The forgotten room disgorged them, one by one. There were the aunts, the identical twins, whose faces were lit in such a way that they appeared to be floating in space. The length of their necks; their horribly quill-like noses; the emptiness of their gaze; all this was bad enough, without those dreadful words which they uttered in a flat monotone over and over again.
‘Burn … burn … burn …’
There was Sepulchrave, moving as though in a trance, his tired soul in his eyes, and books beneath his arms. All about were his chains of office, iron and gold. On his head he wore the rust-red crown of the Groans. He took deep sighs with every step; as though each one was the last. Bent forward as though his sorrow weighed him down he mourned with every gesture. As he moved into the centre of the ring he trailed behind him a long line of feathers, while out of his tragic mouth the sound of hooting wandered.
More and more it was becoming a horrible charade. Everything that Cheeta had heard during those bouts of fever when Titus lay and poured out his past, all this had been stored up in her capacious memory.
One of them after another reared or loomed, pranced or took mournful steps; cried, howled or were silent.
A thin wiry creature with high deformed shoulders and a skewbald face leapt to and fro as though trying to get rid of his energy.

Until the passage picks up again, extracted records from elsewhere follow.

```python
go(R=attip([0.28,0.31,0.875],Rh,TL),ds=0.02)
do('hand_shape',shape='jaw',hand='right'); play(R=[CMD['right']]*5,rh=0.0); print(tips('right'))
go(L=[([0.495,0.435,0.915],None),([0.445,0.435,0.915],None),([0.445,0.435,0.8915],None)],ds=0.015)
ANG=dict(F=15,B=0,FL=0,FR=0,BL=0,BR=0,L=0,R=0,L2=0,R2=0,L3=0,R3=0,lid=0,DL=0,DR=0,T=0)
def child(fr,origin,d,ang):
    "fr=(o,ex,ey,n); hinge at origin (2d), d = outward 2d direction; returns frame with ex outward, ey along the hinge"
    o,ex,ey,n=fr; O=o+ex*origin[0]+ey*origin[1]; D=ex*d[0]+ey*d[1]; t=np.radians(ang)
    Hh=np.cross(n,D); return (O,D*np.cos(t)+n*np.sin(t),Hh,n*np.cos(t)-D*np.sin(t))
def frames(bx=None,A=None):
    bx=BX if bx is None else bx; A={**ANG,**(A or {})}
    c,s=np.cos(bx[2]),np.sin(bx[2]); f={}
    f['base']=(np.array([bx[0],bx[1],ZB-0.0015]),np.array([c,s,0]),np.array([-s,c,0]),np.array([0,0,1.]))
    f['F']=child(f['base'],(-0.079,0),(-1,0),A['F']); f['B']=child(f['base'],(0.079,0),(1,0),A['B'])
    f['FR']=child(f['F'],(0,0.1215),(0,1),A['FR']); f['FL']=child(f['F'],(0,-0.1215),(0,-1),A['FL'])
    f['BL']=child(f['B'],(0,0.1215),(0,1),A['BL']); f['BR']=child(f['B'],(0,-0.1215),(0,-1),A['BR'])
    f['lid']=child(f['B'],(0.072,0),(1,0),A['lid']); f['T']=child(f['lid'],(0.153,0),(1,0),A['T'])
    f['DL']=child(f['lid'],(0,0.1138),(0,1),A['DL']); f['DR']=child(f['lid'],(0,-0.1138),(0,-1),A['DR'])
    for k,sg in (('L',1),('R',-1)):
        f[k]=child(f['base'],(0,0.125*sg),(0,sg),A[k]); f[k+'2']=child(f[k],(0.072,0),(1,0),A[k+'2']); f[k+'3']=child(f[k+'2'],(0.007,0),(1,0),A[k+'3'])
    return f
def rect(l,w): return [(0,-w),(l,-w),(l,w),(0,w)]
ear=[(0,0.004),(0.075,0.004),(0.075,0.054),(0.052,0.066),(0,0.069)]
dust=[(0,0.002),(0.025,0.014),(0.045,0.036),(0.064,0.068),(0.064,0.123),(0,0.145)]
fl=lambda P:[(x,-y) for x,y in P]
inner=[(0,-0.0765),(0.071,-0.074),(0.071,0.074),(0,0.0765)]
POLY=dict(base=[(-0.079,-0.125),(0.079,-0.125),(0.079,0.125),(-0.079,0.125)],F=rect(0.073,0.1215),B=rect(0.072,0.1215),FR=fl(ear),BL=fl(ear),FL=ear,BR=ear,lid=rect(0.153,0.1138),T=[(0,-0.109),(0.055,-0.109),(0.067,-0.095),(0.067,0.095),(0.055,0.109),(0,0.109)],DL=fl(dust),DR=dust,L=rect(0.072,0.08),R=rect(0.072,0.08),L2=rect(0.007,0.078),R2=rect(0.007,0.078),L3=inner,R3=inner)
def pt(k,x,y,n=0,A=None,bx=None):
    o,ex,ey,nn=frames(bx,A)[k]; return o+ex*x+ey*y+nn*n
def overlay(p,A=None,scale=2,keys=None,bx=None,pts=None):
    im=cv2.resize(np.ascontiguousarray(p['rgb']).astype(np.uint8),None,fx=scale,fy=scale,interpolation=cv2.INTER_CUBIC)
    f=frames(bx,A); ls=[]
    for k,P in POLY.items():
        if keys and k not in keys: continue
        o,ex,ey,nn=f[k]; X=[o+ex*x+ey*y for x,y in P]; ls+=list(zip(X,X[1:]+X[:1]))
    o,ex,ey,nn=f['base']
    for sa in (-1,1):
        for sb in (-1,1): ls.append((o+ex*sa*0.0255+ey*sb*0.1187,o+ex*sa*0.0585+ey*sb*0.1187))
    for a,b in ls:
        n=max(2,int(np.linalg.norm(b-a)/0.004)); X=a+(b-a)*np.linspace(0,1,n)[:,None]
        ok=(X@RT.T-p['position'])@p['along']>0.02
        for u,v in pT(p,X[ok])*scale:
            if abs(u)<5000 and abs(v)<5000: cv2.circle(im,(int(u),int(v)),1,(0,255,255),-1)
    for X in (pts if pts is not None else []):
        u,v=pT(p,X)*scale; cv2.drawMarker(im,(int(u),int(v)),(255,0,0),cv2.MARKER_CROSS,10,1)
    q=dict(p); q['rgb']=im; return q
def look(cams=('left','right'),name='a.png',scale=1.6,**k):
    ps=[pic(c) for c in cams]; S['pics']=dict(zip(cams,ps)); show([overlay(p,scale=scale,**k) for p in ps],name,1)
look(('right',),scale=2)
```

On seeing him Titus had recoiled, not out of fear, but out of amazement; for he and Steerpike, long ago, had fought to the death. Knowing that all this was a kind of cruel charade, did not seem to help for in the inmost haunts of the imagination he felt the impact.
Who else was there in the rough ring towards which Titus was involuntarily moving? There was the attenuate Doctor with his whinnying laughter. As Titus looked at him he saw, not the bizarre travesty that faced him with its affected gait and voice, but the original Doctor. The Doctor he loved so much.
When he had reached the ring and was about to enter it he closed his eyes in an effort to free himself of the sight of these monsters, for they reminded him most cruelly of those faraway days when their prototypes were real indeed. But no sooner had he closed his eyes than he heard a third whistle. This time the shrill note was closer than before. So close in fact that it caused Titus not only to open his eyes again, but to look about him, and as he did so he heard once more that reedy note.
ONE HUNDRED AND SEVEN
When Titus saw the three of them, Slingshott, Crabcalf and Crack-Bell, his heart leaped. Their bizarre, outlandish faces fought for his sanity as a doctor fights for the life of his patient. But by not so much as a flicker of an eyelash did they betray the fact that they were Titus’ friends.
But now he had allies, though how they could help he could not tell. Their three heads remained quite still throughout the commotion. Not looking at him but
As for Cheeta, she was scrutinizing her quarry, waiting for the moment of collapse; tasting the sweet and sour of the whole affair, when suddenly Titus swung his head away with a bout of nausea. She in her turn, followed his gaze and saw a figure who in no way fitted into her plans.
Directly Titus saw him, he began to stumble in his direction, though of course he could not hope to break through the human walls of the ring.
With Titus’ eyes upon him and Cheeta’s also, it was not long before an evergrowing number of guests became aware of Muzzlehatch, who leaned so casually in the shadow of the fern-hung wall.
ONE HUNDRED AND EIGHT
As the moments passed, less and less attention was paid to the mockers in the ring, and Cheeta, realizing that her plan was miscarrying, turned a face of concentrated fury upon this tall and enigmatic alien.
By now, according to plan, the cause of her heartburn and enmity, Titus, should have been in the last throes of subjugation.
With practically every head turned to the almost legendary Muzzlehatch, a curious silence fell upon the scene. Even the soughing of the leaves in the surrounding forest had died away.
When Titus saw his old friend he could not withhold a cry … ‘Help me for pity’s sake.’
Muzzlehatch appeared to take no notice of his cry. He was staring in turn at the apparitions, but at last his eyes came to rest upon one in particular. This nondescript figure crept in and out of the ring as though it were in search of something important. But whatever it was the glinting eye of Muzzlehatch followed it everywhere. At last the figure came to rest, his bald head shimmering, and Muzzlehatch was no longer in doubt of the man’s identity. The creature was both repulsive and nondescript, in a way that chilled the blood.